I’ve recently returned from a short holiday in London where I was able to spend a couple of hours at the Science Museum in South Kensington.  This was my third visit to the Museum but the previous two visits were hurried attempts to cover the entire Museum as quickly as possible so this was my first opportunity to take my time and concentrate on examining the Museum’s fine collection of computer-related exhibits in the Computing Gallery.

The highlight of the collection is probably the full-scale replica of Charles Babbage’s Difference Engine No. 2 which contains over 8,000 components and weighs 5 tonnes.  Seeing this mechanical marvel up close really brings home the astonishing achievements made by Babbage more than a century before the birth of the computer industry.  Other Babbage items on display include the trial model and some of the engineering drawings for the Analytical Engine, Babbage’s general-purpose programmable calculating machine which was never built.  These provide a poignant reminder of a lost opportunity and food for thought on how much more advanced computer technology would have been had Babbage succeeded in completing this incredible machine.

Jesse Ramsden's Circular Dividing EngineI was pleasantly surprised to see one of Jesse Ramsden’s circular dividing engines on display.  Ramsden’s work on scientific instruments and machine tools in the 1770s led to major advances in precision engineering.  These advances not only allowed Babbage to create the intricate mechanisms for his Engines but they also provided the foundation for the successful mass production of mechanical calculating machines in the latter part of the 19th century.

The Museum’s collection does an excellent job of covering the mechanical and electromechanical eras and it was reassuring to see analogue computing well represented.  The electronic age is less well represented, however, with only a handful of medium and large scale electronic computers on display.  I’m aware that the Museum has many more items in storage than it can possibly display in the space available but it would be good to see a few more examples of electronic computers from recent times.

Unlike many of London’s tourist attractions, entry to the Science Museum is free.  Despite visiting at the height of the tourist season, there were no long queues at the doors, possibly as a result of stiff competition from the Natural History Museum and Victoria & Albert Museum which are both located in the same area.  If you are ever in South Kensington and have an hour or two to spare, I would highly recommend a visit.  If not, you could try reading Chapter 1 of my book which covers the work of Jesse Ramsden and Charles Babbage.

History in the Making

Earlier this week I attended a conference on the history of computing held at the Science Museum in London.  The conference was entitled Making the History of Computing Relevant and was organised by the International Federation for Information Processing (IFIP) in conjunction with the Science Museum and the Computer Conservation Society.

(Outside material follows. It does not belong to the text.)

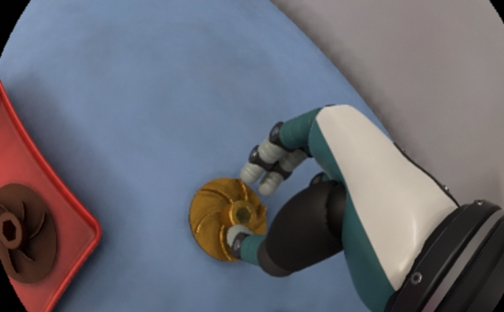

Conference1This was the first event of its kind to be held in the UK for several years and attracted participants from all over the country plus a large contingent of overseas visitors from as far afield as Australia, Japan and Hawaii.  The main theme of the conference was exploring what could be done to make the history of computing relevant and interesting to the general public.  The programme featured 28 presentations spread over 2 days.  These were structured into a number of sub-themes, each of which included a generous allocation of time for questions and discussion.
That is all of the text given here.